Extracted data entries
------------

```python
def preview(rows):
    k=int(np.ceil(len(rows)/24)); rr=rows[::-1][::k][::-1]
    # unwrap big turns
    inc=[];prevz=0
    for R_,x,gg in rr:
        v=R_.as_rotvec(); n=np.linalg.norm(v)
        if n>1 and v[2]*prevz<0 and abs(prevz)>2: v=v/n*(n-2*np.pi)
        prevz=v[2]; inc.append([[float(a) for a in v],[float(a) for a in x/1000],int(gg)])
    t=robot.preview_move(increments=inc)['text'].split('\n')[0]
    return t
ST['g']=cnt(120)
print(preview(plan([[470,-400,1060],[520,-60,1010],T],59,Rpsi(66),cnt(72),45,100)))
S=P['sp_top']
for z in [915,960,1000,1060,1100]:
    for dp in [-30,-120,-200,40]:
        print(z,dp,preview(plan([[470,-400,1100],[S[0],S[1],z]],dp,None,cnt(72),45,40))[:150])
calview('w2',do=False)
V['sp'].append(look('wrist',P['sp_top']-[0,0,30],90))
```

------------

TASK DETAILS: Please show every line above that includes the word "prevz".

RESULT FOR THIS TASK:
    inc=[];prevz=0
        if n>1 and v[2]*prevz<0 and abs(prevz)>2: v=v/n*(n-2*np.pi)
        prevz=v[2]; inc.append([[float(a) for a in v],[float(a) for a in x/1000],int(gg)])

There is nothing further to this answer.